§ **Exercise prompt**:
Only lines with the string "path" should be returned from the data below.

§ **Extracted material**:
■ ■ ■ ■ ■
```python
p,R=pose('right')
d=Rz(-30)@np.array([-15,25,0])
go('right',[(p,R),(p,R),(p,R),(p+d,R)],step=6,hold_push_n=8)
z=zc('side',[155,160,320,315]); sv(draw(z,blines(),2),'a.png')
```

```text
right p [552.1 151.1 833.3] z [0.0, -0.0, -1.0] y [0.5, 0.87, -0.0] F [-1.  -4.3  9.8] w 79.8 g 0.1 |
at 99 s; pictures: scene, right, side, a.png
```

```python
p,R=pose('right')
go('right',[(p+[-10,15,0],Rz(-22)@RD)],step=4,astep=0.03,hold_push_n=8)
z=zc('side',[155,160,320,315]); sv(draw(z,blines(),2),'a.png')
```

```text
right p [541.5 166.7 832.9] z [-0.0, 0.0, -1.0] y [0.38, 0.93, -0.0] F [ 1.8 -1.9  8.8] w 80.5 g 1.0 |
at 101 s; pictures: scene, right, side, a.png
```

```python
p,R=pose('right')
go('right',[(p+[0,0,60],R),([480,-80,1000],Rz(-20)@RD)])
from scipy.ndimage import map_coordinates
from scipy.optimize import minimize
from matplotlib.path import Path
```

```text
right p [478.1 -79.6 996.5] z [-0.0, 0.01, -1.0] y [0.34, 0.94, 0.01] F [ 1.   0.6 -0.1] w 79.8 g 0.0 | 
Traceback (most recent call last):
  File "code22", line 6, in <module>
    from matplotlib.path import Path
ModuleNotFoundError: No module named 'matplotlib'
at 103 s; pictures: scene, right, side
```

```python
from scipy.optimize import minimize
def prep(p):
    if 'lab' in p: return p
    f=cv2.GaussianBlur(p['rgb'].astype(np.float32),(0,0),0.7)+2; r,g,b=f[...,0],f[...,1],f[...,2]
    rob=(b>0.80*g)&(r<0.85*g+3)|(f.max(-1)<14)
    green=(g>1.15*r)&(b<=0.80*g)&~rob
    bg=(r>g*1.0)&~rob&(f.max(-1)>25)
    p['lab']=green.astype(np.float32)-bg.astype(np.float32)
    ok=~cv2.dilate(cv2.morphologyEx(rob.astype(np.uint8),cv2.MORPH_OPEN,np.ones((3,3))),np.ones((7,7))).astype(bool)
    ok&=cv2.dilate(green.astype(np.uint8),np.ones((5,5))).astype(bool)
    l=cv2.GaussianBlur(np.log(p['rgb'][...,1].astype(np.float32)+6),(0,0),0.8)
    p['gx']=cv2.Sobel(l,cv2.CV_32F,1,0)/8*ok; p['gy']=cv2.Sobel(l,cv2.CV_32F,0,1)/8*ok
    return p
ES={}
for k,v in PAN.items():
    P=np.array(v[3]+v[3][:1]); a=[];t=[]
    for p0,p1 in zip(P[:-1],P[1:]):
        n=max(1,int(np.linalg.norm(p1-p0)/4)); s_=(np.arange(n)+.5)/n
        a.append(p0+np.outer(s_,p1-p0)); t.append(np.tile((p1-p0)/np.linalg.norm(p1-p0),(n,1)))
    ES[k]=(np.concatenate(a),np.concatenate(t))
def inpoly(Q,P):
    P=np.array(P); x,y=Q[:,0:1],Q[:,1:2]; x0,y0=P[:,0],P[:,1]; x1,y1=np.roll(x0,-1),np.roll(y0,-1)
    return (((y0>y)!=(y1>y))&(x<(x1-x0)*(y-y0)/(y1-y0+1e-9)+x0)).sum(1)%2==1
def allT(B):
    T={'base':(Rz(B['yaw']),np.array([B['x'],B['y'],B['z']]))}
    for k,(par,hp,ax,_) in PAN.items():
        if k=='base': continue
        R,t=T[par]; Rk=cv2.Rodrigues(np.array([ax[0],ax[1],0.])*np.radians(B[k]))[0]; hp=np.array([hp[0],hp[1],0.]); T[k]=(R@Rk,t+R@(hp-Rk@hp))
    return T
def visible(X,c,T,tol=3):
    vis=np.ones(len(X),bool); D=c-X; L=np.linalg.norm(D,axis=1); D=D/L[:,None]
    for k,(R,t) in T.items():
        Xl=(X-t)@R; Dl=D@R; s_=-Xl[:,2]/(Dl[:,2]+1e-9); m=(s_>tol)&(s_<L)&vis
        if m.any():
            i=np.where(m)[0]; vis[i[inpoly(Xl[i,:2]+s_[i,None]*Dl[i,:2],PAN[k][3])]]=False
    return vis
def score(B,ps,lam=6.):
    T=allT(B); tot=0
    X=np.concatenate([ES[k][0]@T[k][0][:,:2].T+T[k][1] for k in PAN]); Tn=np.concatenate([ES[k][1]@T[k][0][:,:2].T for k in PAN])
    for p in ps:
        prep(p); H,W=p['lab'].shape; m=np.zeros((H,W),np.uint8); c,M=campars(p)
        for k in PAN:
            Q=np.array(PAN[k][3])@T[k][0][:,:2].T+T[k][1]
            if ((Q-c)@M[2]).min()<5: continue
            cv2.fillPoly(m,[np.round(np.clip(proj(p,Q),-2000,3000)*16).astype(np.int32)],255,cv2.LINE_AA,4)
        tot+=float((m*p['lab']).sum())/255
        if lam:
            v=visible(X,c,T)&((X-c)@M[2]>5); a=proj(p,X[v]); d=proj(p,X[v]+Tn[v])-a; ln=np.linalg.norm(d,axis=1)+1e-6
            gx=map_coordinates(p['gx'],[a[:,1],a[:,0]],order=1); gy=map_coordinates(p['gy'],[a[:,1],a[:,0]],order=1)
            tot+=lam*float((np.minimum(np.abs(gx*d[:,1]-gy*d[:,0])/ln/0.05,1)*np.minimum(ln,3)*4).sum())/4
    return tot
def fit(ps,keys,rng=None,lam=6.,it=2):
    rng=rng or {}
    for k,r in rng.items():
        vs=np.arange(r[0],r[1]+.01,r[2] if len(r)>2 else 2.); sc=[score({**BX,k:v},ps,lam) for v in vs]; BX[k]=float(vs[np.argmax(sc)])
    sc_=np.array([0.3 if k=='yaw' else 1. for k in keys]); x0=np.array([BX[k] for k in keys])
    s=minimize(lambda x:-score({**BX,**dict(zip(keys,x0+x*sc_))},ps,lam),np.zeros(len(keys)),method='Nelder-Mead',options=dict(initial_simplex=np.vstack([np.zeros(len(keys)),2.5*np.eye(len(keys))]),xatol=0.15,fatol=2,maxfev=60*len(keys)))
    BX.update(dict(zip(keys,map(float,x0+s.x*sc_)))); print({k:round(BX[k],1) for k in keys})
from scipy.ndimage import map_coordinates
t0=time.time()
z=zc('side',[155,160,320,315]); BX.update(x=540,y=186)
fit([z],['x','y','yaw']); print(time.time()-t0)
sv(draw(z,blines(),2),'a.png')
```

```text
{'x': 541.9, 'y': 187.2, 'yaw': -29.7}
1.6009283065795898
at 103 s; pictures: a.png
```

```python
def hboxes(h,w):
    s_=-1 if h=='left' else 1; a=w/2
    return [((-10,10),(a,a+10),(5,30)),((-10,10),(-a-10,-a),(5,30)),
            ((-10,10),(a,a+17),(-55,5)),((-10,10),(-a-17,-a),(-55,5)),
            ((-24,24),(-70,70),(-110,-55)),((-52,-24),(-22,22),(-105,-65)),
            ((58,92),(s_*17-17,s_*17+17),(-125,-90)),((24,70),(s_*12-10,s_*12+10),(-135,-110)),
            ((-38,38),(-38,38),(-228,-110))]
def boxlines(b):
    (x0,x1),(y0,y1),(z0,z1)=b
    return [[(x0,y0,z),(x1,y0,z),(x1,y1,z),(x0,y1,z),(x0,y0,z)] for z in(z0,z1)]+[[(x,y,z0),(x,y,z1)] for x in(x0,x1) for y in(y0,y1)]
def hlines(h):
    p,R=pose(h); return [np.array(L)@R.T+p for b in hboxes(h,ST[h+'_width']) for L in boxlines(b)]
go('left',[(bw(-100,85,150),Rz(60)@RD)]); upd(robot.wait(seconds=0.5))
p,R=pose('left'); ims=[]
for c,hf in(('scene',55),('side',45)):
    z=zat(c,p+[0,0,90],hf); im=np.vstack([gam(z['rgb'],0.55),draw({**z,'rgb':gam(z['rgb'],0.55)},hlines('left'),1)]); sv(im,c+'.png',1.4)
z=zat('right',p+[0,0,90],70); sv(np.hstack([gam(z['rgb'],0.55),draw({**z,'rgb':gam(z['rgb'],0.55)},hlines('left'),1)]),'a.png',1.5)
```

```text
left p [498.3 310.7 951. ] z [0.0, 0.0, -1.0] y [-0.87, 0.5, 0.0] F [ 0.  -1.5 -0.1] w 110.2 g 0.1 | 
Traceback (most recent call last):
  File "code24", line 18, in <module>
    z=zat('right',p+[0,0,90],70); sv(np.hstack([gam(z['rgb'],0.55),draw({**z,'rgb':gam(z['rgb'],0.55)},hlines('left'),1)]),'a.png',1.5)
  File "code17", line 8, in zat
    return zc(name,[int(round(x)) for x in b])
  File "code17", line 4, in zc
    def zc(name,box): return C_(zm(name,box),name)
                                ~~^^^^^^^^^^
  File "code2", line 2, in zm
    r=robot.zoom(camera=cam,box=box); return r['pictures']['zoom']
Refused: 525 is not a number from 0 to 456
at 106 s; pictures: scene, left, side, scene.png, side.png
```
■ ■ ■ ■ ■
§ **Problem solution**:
from matplotlib.path import Path
    from matplotlib.path import Path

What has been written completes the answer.